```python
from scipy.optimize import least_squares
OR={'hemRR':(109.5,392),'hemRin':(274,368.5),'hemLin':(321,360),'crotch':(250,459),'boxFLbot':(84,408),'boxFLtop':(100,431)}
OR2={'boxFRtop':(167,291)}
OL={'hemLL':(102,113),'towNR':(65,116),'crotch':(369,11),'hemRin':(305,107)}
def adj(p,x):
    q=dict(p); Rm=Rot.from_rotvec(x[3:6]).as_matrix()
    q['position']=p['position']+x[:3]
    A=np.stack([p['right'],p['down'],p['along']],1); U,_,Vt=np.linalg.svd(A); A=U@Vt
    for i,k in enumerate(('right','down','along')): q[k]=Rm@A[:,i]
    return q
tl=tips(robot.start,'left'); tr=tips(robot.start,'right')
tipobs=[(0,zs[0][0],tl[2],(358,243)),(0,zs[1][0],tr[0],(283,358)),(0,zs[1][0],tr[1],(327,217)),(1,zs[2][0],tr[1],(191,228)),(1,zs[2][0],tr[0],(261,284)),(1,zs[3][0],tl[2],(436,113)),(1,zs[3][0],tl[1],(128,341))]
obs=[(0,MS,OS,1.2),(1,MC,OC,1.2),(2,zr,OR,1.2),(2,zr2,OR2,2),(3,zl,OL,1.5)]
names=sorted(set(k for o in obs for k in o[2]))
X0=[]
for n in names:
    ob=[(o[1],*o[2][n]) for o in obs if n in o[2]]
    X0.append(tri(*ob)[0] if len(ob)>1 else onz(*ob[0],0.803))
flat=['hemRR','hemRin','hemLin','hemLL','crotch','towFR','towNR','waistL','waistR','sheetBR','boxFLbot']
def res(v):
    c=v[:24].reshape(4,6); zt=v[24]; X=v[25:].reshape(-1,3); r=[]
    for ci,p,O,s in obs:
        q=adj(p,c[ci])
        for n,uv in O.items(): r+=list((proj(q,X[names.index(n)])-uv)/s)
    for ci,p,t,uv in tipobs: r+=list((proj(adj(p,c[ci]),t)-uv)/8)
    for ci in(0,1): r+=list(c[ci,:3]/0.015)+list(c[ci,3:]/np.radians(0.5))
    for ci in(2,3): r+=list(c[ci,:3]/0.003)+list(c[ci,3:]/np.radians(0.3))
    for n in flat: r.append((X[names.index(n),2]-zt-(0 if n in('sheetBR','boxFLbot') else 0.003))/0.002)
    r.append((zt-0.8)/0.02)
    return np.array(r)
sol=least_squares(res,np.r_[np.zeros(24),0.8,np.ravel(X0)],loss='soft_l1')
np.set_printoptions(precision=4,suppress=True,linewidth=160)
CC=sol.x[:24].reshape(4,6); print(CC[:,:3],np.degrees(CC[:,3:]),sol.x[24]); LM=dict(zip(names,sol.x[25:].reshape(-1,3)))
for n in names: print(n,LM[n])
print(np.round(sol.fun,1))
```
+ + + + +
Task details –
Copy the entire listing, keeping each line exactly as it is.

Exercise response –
```python
from scipy.optimize import least_squares
OR={'hemRR':(109.5,392),'hemRin':(274,368.5),'hemLin':(321,360),'crotch':(250,459),'boxFLbot':(84,408),'boxFLtop':(100,431)}
OR2={'boxFRtop':(167,291)}
OL={'hemLL':(102,113),'towNR':(65,116),'crotch':(369,11),'hemRin':(305,107)}
def adj(p,x):
    q=dict(p); Rm=Rot.from_rotvec(x[3:6]).as_matrix()
    q['position']=p['position']+x[:3]
    A=np.stack([p['right'],p['down'],p['along']],1); U,_,Vt=np.linalg.svd(A); A=U@Vt
    for i,k in enumerate(('right','down','along')): q[k]=Rm@A[:,i]
    return q
tl=tips(robot.start,'left'); tr=tips(robot.start,'right')
tipobs=[(0,zs[0][0],tl[2],(358,243)),(0,zs[1][0],tr[0],(283,358)),(0,zs[1][0],tr[1],(327,217)),(1,zs[2][0],tr[1],(191,228)),(1,zs[2][0],tr[0],(261,284)),(1,zs[3][0],tl[2],(436,113)),(1,zs[3][0],tl[1],(128,341))]
obs=[(0,MS,OS,1.2),(1,MC,OC,1.2),(2,zr,OR,1.2),(2,zr2,OR2,2),(3,zl,OL,1.5)]
names=sorted(set(k for o in obs for k in o[2]))
X0=[]
for n in names:
    ob=[(o[1],*o[2][n]) for o in obs if n in o[2]]
    X0.append(tri(*ob)[0] if len(ob)>1 else onz(*ob[0],0.803))
flat=['hemRR','hemRin','hemLin','hemLL','crotch','towFR','towNR','waistL','waistR','sheetBR','boxFLbot']
def res(v):
    c=v[:24].reshape(4,6); zt=v[24]; X=v[25:].reshape(-1,3); r=[]
    for ci,p,O,s in obs:
        q=adj(p,c[ci])
        for n,uv in O.items(): r+=list((proj(q,X[names.index(n)])-uv)/s)
    for ci,p,t,uv in tipobs: r+=list((proj(adj(p,c[ci]),t)-uv)/8)
    for ci in(0,1): r+=list(c[ci,:3]/0.015)+list(c[ci,3:]/np.radians(0.5))
    for ci in(2,3): r+=list(c[ci,:3]/0.003)+list(c[ci,3:]/np.radians(0.3))
    for n in flat: r.append((X[names.index(n),2]-zt-(0 if n in('sheetBR','boxFLbot') else 0.003))/0.002)
    r.append((zt-0.8)/0.02)
    return np.array(r)
sol=least_squares(res,np.r_[np.zeros(24),0.8,np.ravel(X0)],loss='soft_l1')
np.set_printoptions(precision=4,suppress=True,linewidth=160)
CC=sol.x[:24].reshape(4,6); print(CC[:,:3],np.degrees(CC[:,3:]),sol.x[24]); LM=dict(zip(names,sol.x[25:].reshape(-1,3)))
for n in names: print(n,LM[n])
print(np.round(sol.fun,1))
```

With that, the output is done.